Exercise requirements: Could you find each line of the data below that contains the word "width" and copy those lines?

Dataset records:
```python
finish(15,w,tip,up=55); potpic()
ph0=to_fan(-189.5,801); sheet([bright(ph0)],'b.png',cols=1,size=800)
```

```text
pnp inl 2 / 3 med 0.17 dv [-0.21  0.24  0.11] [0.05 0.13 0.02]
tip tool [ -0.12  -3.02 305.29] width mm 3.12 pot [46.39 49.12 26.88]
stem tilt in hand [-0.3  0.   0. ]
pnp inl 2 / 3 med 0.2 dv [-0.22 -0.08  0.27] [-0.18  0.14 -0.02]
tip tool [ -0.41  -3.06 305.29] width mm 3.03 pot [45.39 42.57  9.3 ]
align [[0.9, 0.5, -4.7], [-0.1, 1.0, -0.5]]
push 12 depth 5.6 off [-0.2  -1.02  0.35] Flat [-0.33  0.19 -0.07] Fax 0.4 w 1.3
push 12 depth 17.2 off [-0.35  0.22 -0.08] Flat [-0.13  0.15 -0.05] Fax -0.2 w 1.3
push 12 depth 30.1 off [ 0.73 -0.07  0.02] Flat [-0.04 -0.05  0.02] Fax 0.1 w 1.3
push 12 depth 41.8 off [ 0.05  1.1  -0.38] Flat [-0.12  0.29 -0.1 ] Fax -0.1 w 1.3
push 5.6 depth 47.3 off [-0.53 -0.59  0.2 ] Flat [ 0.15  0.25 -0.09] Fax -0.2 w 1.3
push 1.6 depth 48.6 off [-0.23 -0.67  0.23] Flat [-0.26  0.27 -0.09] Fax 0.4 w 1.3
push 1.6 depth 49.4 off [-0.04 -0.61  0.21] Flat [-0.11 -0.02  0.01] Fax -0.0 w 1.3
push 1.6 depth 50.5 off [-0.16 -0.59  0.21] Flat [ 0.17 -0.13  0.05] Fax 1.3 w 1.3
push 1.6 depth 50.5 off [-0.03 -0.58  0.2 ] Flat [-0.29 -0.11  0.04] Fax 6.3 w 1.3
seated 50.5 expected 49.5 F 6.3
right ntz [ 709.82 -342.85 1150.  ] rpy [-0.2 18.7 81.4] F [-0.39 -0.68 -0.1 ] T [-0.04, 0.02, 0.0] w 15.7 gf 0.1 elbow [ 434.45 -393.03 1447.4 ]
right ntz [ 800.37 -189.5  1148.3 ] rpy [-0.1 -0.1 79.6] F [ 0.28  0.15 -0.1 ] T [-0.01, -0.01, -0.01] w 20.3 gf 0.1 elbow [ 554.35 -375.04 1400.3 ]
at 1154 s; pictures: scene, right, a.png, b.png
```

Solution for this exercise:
tip tool [ -0.12  -3.02 305.29] width mm 3.12 pot [46.39 49.12 26.88]
tip tool [ -0.41  -3.06 305.29] width mm 3.03 pot [45.39 42.57  9.3 ]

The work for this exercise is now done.